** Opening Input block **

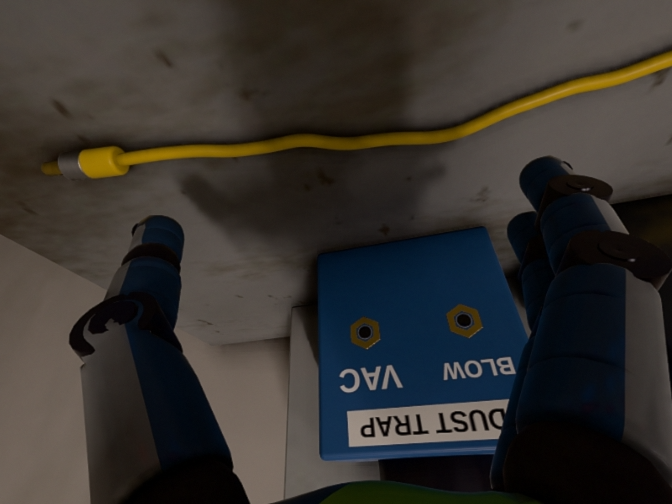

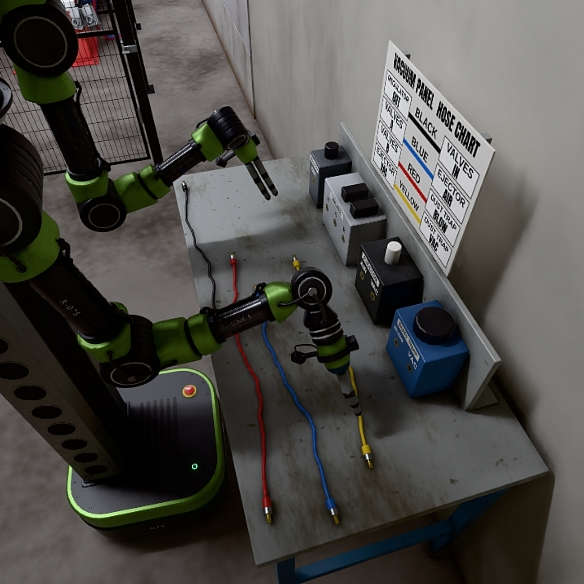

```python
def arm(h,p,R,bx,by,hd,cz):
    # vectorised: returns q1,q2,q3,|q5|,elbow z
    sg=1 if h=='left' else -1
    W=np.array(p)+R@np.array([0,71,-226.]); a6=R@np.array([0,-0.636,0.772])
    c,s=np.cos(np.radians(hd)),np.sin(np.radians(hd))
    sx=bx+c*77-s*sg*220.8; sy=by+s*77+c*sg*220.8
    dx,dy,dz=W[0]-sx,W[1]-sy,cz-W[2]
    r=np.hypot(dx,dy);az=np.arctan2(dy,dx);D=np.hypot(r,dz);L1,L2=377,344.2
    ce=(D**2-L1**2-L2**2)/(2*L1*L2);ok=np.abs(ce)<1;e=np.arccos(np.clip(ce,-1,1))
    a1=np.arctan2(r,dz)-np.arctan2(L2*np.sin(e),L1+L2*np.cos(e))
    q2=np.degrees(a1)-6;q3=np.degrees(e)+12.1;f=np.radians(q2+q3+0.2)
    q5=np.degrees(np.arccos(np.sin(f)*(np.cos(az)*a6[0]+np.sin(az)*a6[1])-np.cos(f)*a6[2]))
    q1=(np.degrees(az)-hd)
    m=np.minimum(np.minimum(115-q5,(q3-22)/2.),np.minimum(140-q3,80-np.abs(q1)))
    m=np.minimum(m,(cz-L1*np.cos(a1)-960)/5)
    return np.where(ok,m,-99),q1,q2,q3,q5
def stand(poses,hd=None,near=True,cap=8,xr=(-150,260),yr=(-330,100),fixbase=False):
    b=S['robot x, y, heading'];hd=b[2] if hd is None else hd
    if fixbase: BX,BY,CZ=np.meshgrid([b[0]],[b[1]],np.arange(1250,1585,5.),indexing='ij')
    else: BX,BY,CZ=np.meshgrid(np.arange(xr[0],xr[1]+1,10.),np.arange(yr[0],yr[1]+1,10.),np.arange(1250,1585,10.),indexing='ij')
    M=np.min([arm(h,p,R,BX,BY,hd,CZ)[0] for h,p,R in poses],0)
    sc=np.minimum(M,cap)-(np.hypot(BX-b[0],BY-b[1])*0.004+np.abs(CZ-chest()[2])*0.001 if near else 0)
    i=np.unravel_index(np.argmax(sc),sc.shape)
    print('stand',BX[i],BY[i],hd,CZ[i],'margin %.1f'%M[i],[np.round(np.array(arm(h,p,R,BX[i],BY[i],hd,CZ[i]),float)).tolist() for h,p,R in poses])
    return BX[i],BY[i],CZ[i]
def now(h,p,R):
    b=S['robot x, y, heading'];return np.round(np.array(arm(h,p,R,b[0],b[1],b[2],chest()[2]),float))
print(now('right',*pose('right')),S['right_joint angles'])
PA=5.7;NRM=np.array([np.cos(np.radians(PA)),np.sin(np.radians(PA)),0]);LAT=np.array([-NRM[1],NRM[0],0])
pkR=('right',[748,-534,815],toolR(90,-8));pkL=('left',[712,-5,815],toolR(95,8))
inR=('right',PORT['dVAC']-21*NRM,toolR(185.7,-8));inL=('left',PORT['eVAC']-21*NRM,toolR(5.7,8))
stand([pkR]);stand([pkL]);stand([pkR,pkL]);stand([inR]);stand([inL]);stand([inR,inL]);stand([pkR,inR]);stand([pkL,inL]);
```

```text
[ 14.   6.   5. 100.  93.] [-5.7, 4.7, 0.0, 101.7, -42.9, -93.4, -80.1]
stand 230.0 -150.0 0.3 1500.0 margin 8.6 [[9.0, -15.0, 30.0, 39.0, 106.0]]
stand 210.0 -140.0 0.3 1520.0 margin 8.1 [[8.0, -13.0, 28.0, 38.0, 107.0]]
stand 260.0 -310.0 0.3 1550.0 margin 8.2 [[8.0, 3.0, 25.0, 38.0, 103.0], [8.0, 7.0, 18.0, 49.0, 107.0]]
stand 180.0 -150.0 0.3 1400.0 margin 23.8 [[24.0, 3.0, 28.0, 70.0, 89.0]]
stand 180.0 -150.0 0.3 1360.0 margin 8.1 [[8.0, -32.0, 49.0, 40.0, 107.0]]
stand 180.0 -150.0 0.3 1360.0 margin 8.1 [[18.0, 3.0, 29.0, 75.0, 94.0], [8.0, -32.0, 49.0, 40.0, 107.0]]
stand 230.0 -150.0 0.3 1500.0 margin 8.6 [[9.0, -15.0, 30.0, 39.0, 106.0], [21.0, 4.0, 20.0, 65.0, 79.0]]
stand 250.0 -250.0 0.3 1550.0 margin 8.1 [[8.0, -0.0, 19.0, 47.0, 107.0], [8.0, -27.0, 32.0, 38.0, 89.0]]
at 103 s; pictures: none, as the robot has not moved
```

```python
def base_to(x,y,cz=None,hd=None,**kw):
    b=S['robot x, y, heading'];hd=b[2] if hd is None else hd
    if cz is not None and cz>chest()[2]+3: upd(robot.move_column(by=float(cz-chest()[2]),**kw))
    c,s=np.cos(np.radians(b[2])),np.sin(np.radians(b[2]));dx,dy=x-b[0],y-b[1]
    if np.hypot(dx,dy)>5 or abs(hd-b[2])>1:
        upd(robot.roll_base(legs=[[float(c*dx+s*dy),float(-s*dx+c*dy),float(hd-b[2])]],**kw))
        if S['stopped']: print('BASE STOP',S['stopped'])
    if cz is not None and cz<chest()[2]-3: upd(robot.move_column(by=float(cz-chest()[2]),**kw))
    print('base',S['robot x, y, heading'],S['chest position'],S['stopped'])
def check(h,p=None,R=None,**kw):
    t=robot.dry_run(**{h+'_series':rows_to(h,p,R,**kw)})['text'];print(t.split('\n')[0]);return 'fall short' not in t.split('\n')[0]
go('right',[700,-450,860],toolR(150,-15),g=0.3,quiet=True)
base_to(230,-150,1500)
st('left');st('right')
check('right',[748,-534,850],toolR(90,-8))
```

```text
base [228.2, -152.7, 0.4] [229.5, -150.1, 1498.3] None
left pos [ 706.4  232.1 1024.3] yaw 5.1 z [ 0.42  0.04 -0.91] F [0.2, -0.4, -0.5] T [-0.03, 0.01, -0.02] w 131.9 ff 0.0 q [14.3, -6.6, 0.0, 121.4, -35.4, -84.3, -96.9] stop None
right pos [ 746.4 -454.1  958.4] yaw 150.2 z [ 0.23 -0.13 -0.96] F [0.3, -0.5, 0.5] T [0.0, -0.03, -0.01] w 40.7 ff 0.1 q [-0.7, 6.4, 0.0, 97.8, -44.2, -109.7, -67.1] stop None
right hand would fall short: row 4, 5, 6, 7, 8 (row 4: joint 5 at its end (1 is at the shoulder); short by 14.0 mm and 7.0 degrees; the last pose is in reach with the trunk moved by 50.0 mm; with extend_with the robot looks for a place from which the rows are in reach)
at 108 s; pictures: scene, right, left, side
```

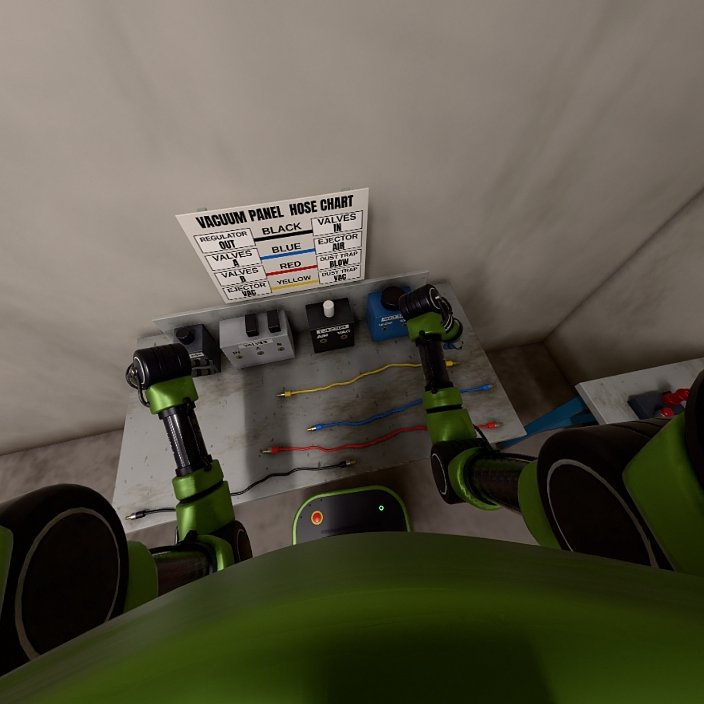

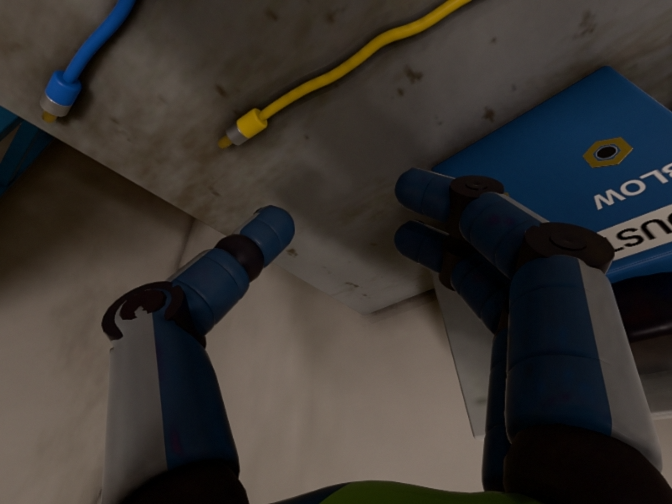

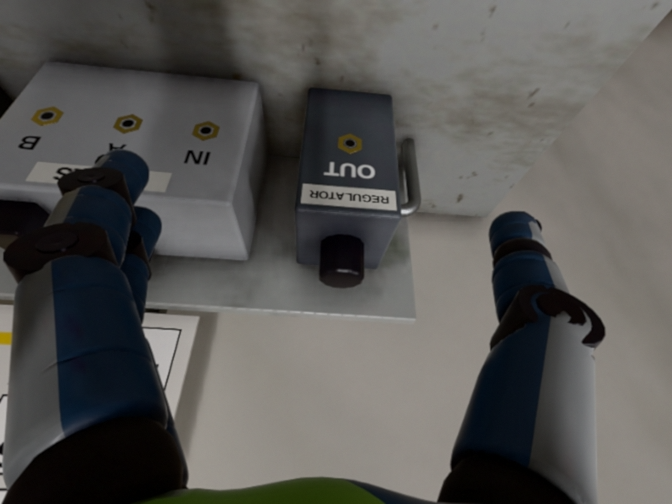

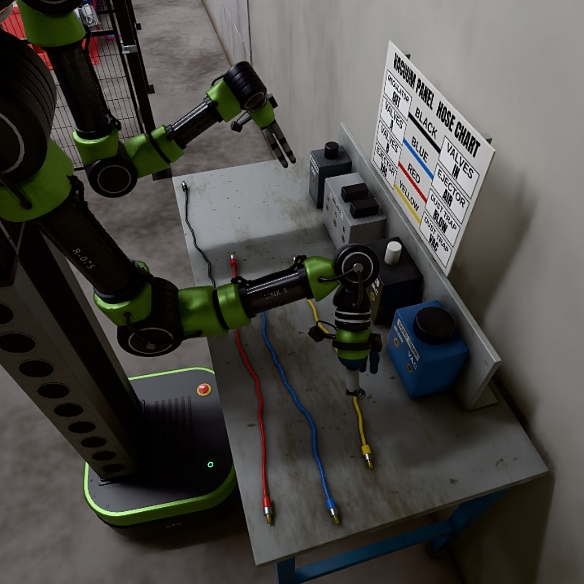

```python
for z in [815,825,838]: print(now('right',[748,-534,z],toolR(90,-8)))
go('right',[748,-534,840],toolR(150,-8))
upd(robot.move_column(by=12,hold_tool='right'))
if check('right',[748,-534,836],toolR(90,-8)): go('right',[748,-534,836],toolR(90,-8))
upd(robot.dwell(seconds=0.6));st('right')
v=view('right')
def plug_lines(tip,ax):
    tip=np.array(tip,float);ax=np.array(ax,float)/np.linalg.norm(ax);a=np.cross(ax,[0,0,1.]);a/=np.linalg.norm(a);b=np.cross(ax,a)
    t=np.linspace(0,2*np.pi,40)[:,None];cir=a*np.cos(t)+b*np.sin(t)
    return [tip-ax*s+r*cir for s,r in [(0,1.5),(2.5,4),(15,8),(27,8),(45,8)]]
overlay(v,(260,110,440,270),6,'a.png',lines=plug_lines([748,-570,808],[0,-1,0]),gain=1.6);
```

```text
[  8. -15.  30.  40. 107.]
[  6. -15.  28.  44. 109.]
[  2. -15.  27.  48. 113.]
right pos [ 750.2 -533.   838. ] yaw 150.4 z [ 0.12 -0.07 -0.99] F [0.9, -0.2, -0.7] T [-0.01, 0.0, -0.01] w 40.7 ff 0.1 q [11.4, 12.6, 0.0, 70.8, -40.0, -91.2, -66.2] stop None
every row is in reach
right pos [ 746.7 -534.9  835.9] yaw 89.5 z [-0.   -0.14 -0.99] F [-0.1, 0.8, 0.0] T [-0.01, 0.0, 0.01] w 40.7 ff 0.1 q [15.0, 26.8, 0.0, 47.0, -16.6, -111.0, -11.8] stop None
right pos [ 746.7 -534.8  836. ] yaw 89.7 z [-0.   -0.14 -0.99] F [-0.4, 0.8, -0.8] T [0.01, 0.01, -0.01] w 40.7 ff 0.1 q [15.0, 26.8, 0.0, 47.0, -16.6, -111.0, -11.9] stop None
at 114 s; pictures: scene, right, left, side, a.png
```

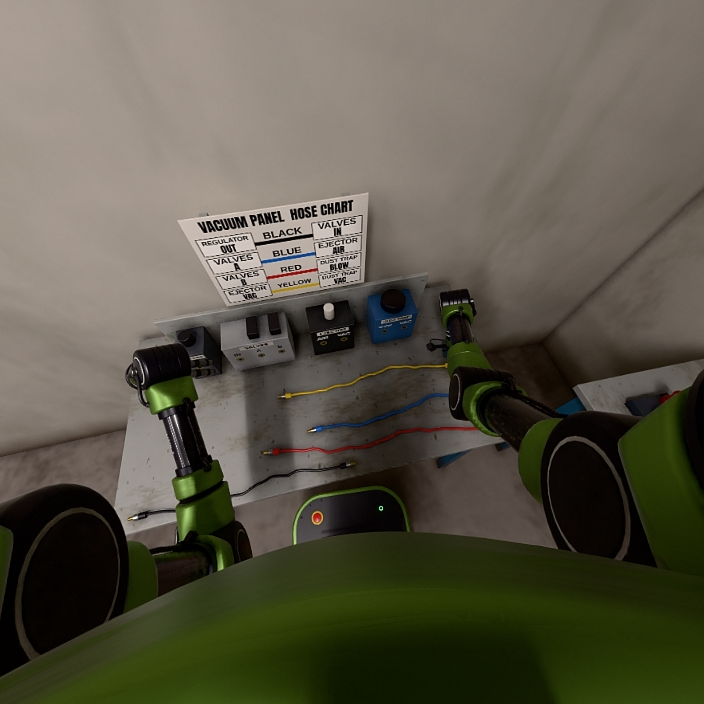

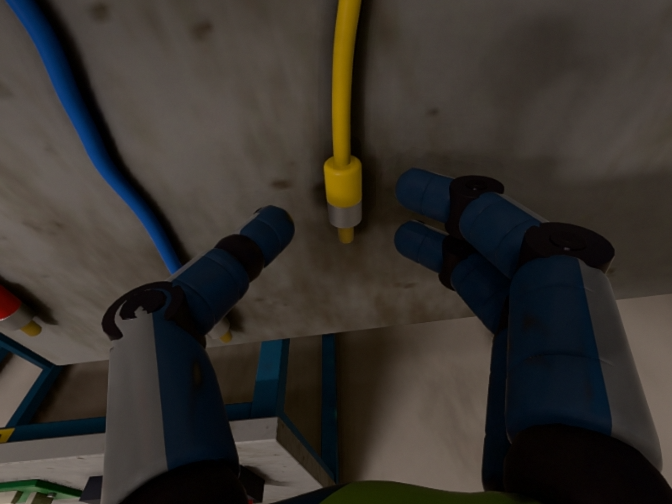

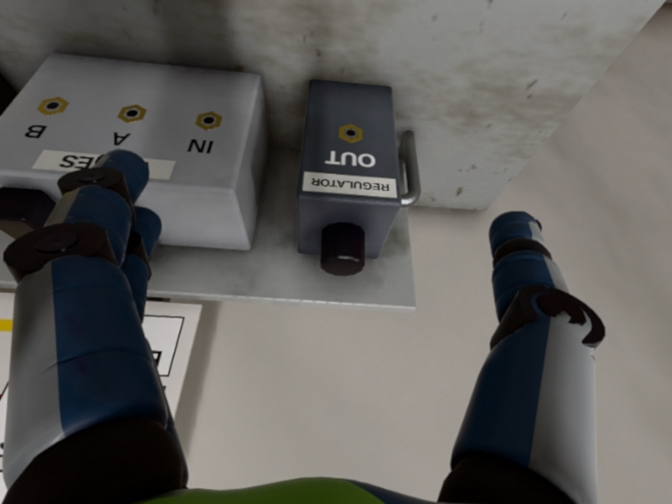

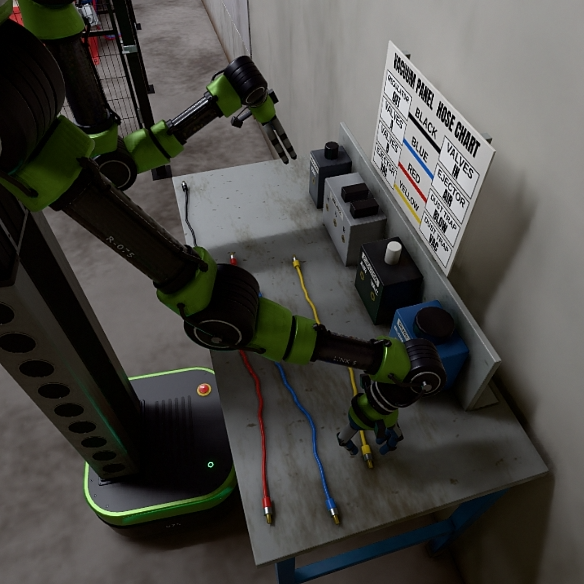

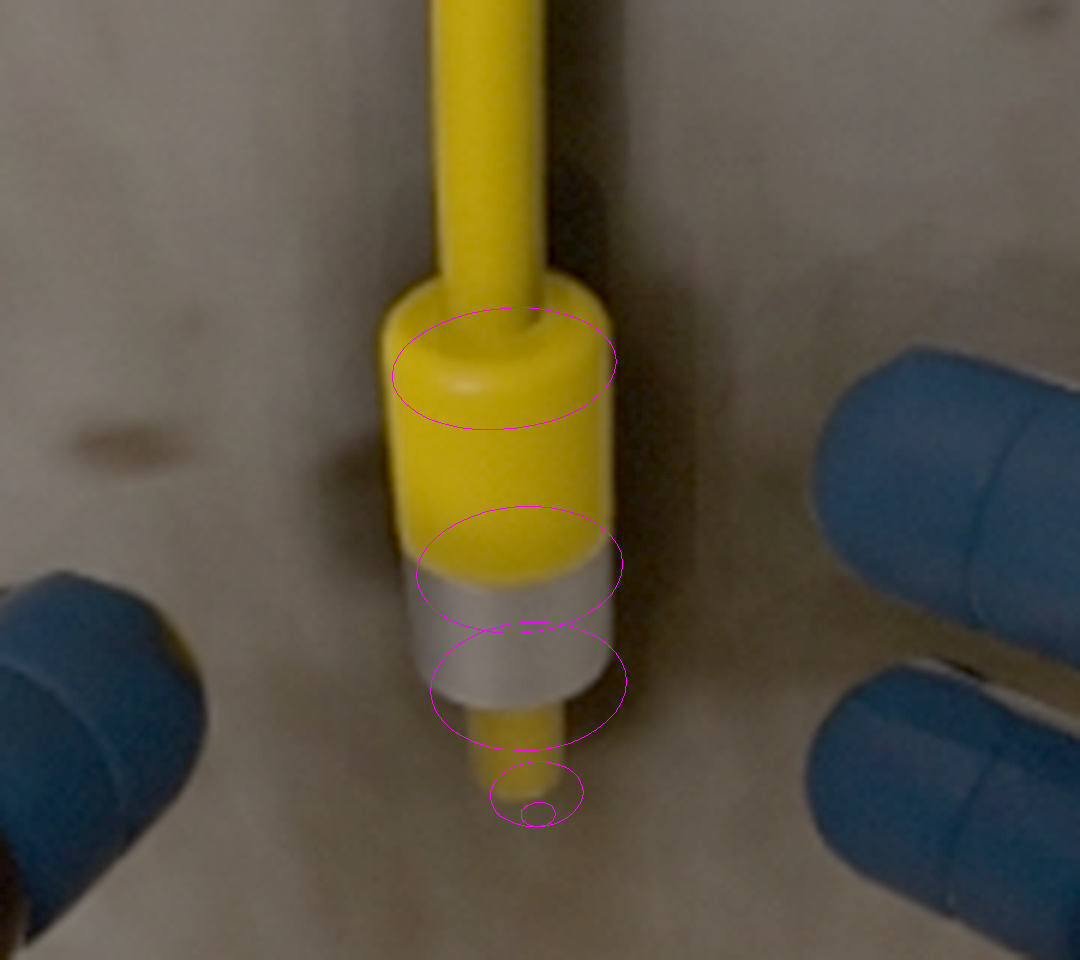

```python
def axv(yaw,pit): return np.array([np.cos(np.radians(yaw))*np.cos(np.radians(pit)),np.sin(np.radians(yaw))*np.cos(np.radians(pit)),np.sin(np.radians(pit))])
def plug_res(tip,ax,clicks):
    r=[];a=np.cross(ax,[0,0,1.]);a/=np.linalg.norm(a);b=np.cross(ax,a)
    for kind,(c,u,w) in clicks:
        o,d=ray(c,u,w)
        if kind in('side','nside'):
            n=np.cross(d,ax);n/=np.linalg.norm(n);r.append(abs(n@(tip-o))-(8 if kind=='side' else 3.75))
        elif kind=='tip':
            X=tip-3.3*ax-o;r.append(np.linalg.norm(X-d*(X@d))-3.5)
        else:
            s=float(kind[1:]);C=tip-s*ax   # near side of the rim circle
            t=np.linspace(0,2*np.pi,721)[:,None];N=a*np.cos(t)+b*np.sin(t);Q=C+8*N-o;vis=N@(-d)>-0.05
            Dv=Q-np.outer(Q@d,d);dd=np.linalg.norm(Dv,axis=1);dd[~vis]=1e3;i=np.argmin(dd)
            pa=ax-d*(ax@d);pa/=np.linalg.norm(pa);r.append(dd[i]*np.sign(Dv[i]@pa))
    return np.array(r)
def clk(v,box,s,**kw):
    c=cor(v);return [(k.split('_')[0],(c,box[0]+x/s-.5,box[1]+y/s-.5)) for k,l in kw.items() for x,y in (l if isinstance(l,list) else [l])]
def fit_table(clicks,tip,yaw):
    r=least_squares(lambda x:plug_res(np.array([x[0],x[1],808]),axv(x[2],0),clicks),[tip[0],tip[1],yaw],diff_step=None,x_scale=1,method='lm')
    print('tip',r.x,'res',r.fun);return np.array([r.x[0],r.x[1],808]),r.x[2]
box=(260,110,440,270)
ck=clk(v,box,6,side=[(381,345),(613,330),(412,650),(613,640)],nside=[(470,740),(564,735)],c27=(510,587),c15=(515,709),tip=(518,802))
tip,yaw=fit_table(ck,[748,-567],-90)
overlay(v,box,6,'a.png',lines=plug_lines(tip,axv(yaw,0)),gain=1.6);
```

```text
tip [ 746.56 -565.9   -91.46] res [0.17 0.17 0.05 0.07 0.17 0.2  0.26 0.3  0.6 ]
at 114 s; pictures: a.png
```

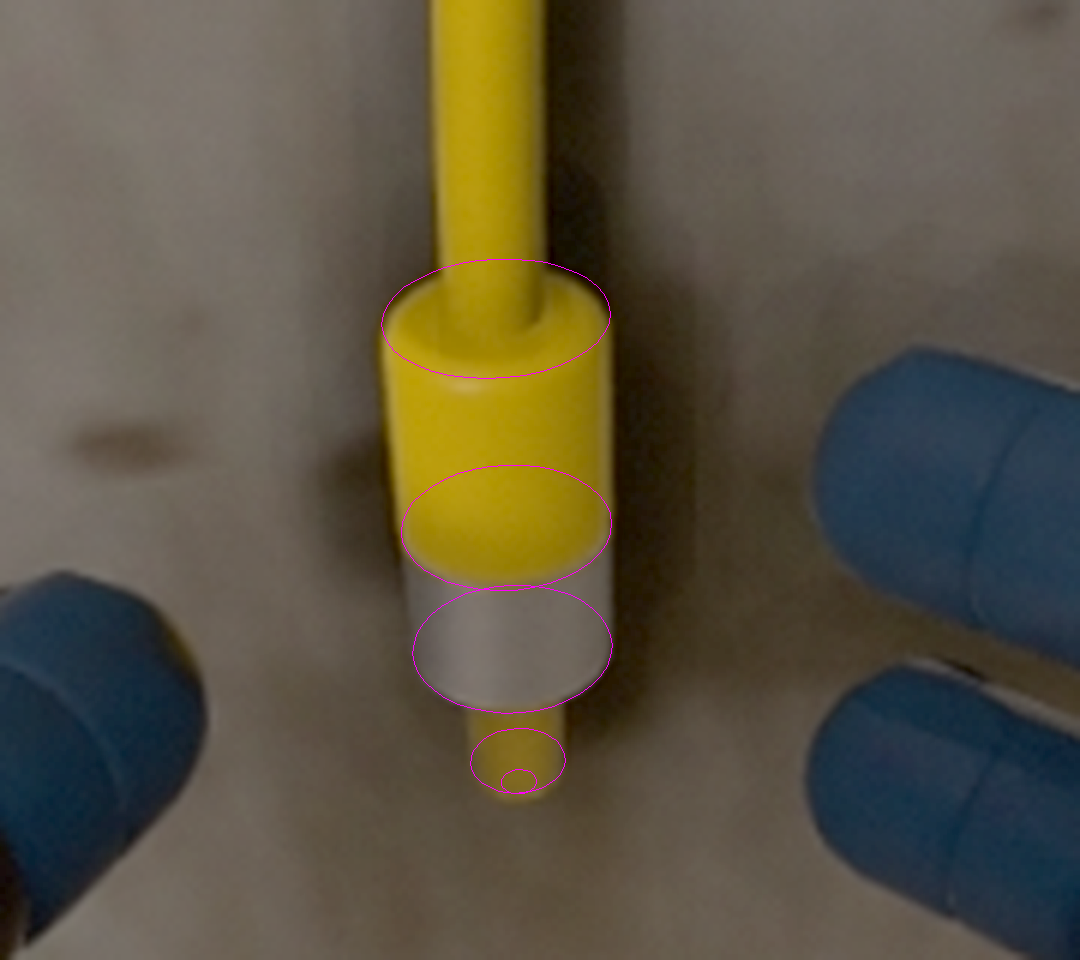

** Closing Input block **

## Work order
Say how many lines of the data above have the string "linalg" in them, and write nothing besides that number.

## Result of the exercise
6